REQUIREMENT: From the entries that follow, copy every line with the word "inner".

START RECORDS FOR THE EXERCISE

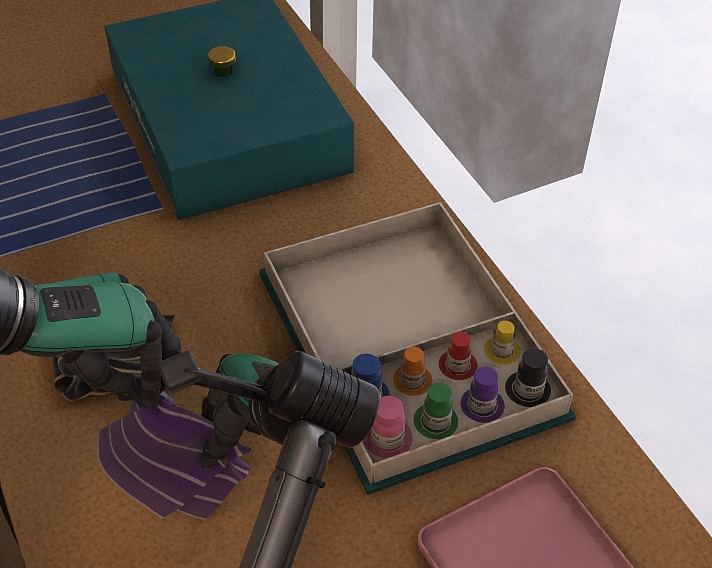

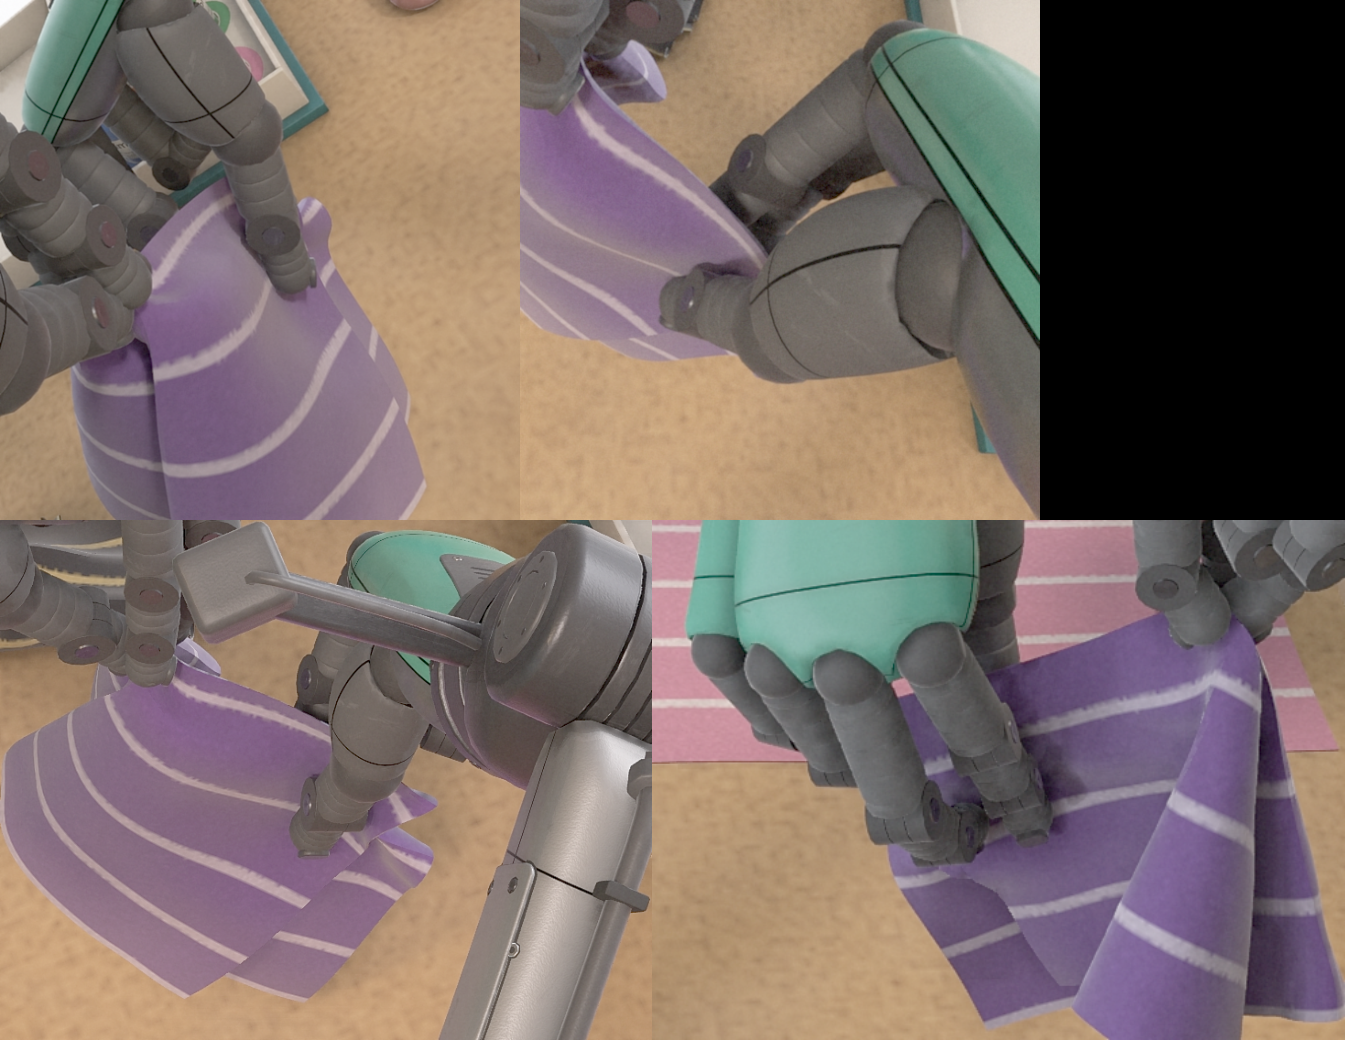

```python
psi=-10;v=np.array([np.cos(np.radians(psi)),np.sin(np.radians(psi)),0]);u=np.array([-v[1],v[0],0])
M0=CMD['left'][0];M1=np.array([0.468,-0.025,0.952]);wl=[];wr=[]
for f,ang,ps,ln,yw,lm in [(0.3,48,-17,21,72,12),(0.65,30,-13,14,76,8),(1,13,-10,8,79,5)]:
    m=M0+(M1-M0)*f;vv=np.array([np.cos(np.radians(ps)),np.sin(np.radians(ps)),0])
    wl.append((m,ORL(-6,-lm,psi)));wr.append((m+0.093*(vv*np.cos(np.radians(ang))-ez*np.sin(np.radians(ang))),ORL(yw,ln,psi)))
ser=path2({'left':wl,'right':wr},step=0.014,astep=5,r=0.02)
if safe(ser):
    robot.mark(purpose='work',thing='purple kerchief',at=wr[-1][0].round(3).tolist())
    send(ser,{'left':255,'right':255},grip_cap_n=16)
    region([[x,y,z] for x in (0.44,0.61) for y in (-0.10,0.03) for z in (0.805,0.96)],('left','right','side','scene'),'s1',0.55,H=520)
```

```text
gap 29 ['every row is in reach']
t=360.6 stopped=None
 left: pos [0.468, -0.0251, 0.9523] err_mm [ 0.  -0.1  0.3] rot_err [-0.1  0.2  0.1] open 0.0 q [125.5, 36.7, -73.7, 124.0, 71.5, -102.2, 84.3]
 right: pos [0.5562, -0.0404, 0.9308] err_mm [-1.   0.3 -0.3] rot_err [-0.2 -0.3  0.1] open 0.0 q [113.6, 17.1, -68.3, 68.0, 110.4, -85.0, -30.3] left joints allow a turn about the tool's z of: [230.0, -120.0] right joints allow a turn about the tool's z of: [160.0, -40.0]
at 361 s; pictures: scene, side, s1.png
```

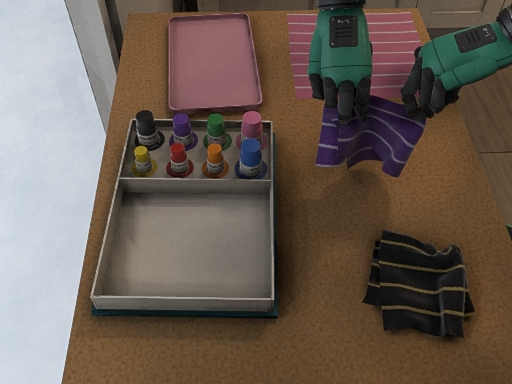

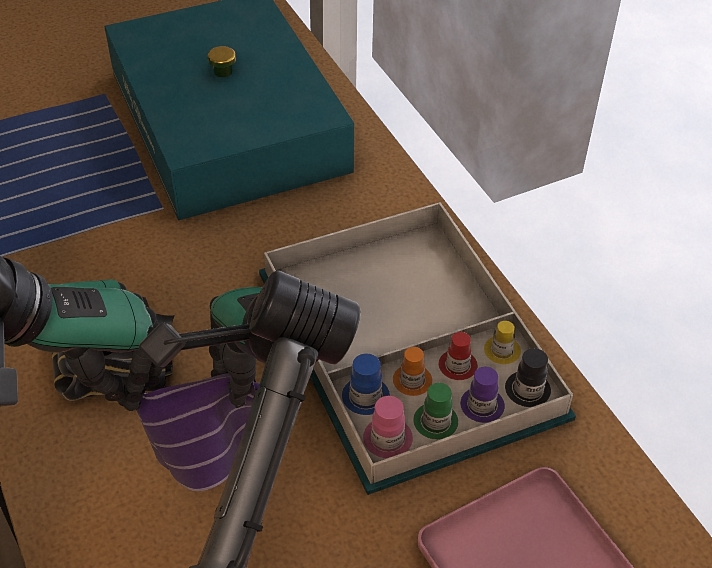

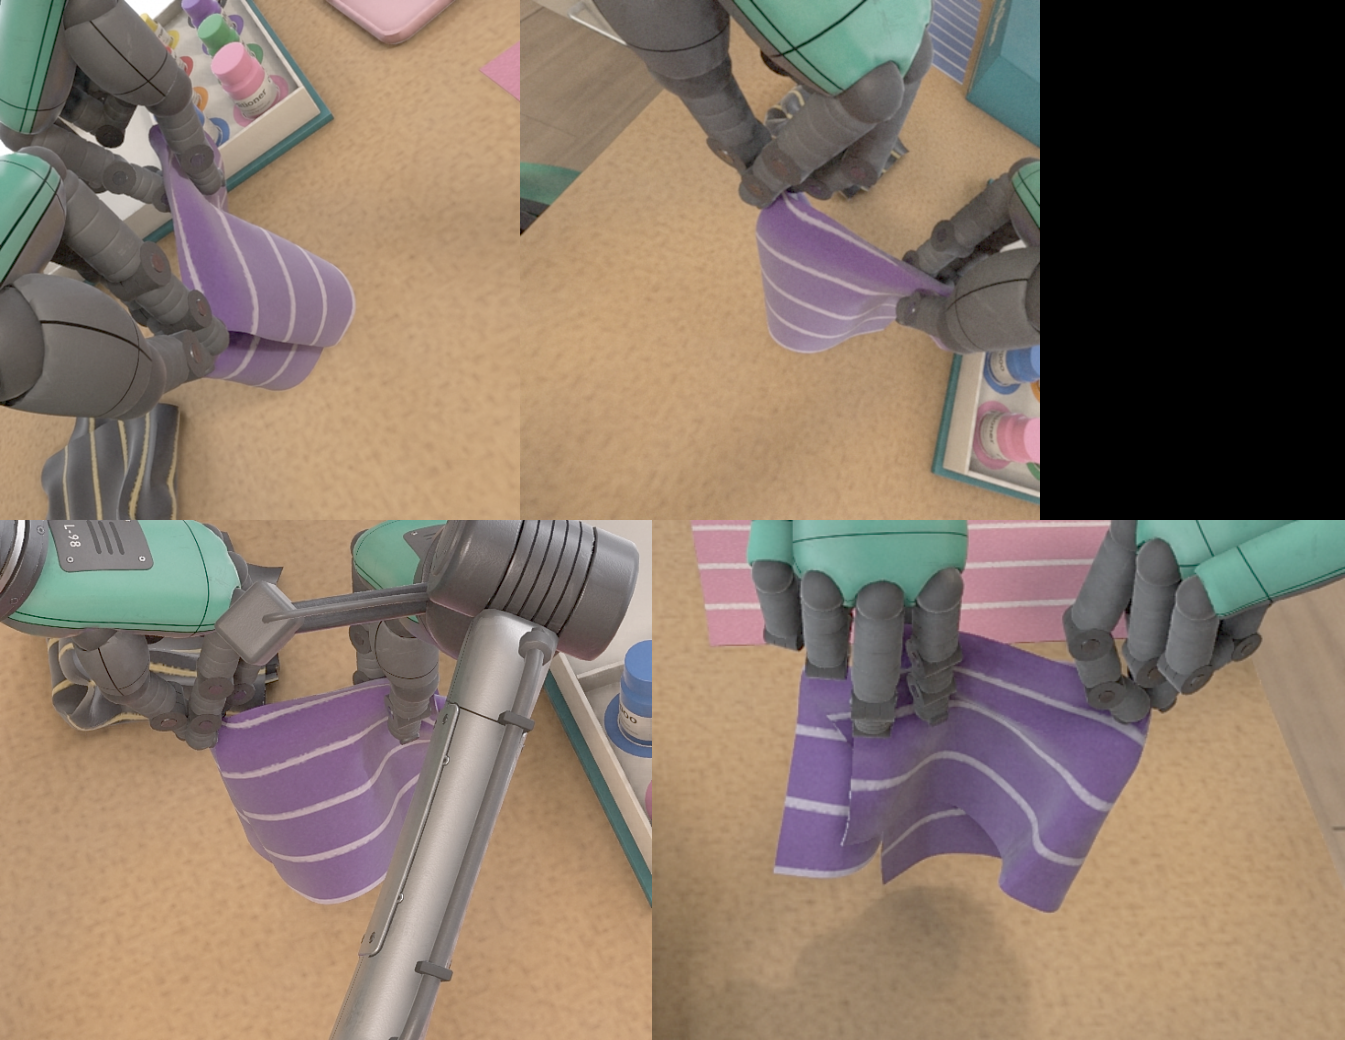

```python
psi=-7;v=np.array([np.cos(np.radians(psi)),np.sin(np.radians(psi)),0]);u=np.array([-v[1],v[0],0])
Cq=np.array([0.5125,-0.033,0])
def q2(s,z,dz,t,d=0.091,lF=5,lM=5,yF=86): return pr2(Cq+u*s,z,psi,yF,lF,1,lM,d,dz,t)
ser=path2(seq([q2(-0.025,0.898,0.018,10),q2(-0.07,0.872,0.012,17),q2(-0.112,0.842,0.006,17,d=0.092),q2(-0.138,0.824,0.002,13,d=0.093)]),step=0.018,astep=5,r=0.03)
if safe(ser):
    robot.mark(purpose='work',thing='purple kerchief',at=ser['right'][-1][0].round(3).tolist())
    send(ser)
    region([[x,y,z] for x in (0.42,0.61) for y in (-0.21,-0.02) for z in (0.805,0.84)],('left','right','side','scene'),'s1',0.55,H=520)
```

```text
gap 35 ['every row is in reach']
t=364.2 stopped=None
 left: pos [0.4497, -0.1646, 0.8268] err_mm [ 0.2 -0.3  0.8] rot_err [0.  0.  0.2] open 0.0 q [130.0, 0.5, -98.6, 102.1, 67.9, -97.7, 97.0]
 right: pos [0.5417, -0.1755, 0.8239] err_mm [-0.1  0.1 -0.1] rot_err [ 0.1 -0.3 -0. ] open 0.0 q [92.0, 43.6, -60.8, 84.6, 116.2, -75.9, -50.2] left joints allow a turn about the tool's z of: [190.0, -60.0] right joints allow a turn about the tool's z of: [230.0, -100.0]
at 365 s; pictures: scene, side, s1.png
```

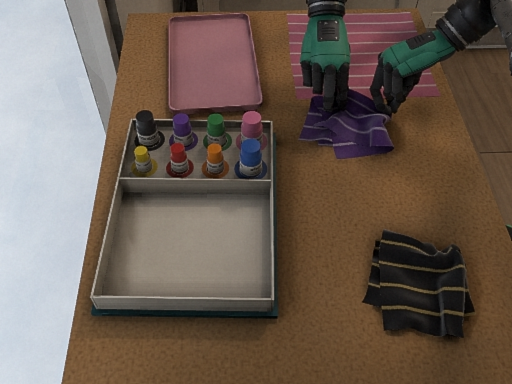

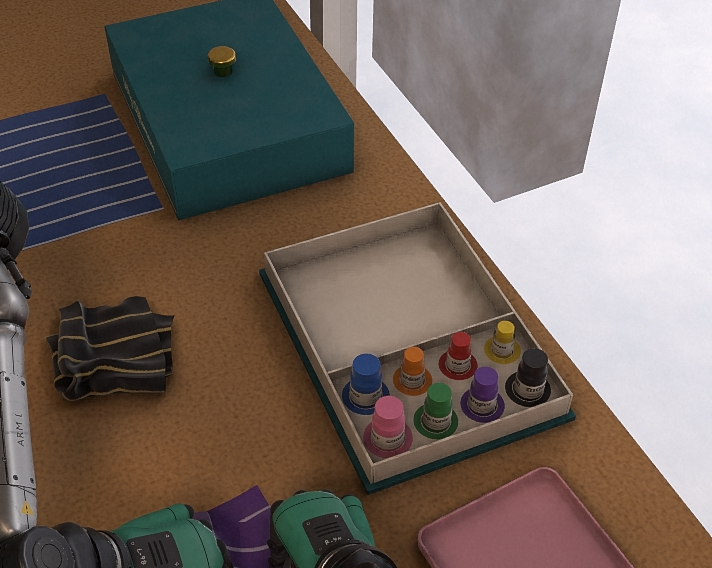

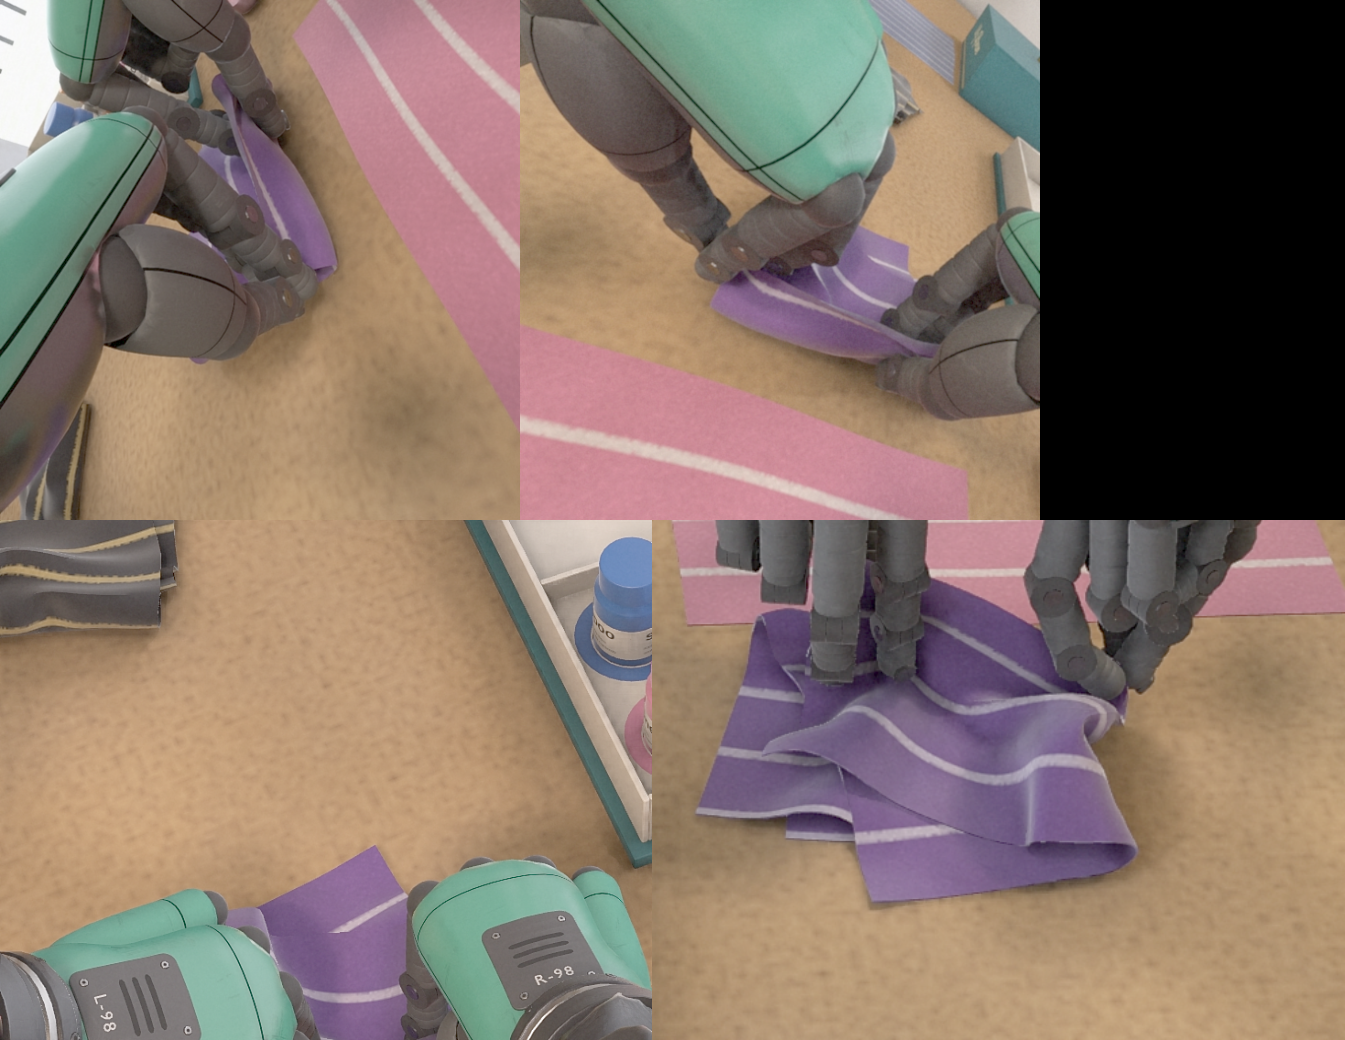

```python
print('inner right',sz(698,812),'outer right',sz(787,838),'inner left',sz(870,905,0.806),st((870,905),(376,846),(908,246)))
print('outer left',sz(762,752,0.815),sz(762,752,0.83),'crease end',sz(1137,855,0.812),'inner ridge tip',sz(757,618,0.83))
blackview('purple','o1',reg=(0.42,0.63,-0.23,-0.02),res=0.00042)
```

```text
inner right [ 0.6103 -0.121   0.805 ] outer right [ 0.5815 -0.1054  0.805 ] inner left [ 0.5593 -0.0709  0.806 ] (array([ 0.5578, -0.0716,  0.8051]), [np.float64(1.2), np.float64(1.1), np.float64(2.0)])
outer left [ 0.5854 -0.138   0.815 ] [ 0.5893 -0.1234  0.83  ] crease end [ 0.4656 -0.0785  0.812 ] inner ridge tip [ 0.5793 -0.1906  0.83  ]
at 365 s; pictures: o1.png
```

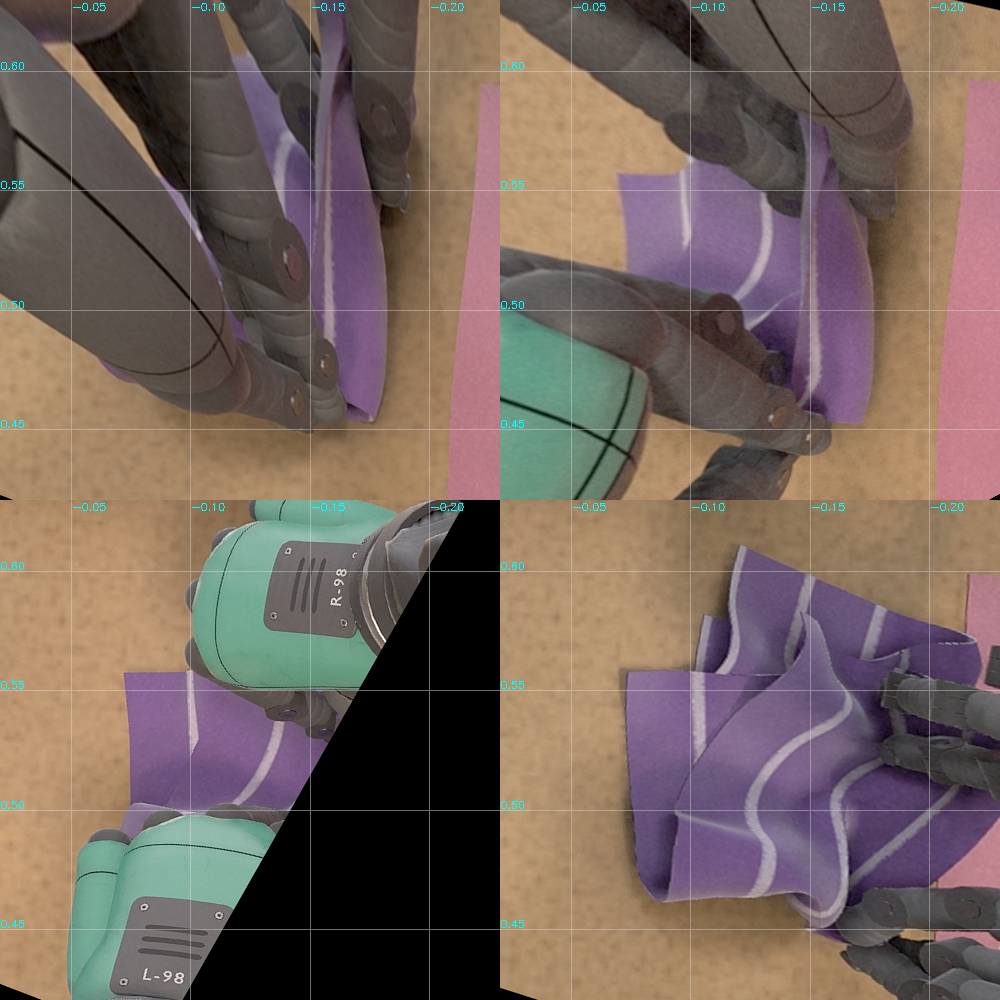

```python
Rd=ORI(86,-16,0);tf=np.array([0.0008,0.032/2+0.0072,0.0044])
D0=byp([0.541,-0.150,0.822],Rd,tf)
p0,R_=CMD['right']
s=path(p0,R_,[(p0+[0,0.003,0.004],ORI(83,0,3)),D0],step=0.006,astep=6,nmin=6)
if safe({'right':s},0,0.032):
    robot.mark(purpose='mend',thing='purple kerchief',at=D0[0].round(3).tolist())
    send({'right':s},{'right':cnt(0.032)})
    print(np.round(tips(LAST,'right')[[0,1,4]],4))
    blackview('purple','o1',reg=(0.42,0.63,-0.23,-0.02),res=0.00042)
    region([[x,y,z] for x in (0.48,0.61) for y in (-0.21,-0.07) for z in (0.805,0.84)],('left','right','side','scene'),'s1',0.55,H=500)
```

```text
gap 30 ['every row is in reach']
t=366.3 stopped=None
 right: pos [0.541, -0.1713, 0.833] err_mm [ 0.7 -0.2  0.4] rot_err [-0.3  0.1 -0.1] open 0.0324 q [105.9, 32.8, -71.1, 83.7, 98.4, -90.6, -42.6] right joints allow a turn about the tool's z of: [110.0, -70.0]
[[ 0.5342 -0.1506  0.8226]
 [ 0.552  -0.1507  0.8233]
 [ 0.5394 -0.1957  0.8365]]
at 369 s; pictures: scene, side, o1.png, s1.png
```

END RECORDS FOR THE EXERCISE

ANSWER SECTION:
print('inner right',sz(698,812),'outer right',sz(787,838),'inner left',sz(870,905,0.806),st((870,905),(376,846),(908,246)))
print('outer left',sz(762,752,0.815),sz(762,752,0.83),'crease end',sz(1137,855,0.812),'inner ridge tip',sz(757,618,0.83))
inner right [ 0.6103 -0.121   0.805 ] outer right [ 0.5815 -0.1054  0.805 ] inner left [ 0.5593 -0.0709  0.806 ] (array([ 0.5578, -0.0716,  0.8051]), [np.float64(1.2), np.float64(1.1), np.float64(2.0)])
outer left [ 0.5854 -0.138   0.815 ] [ 0.5893 -0.1234  0.83  ] crease end [ 0.4656 -0.0785  0.812 ] inner ridge tip [ 0.5793 -0.1906  0.83  ]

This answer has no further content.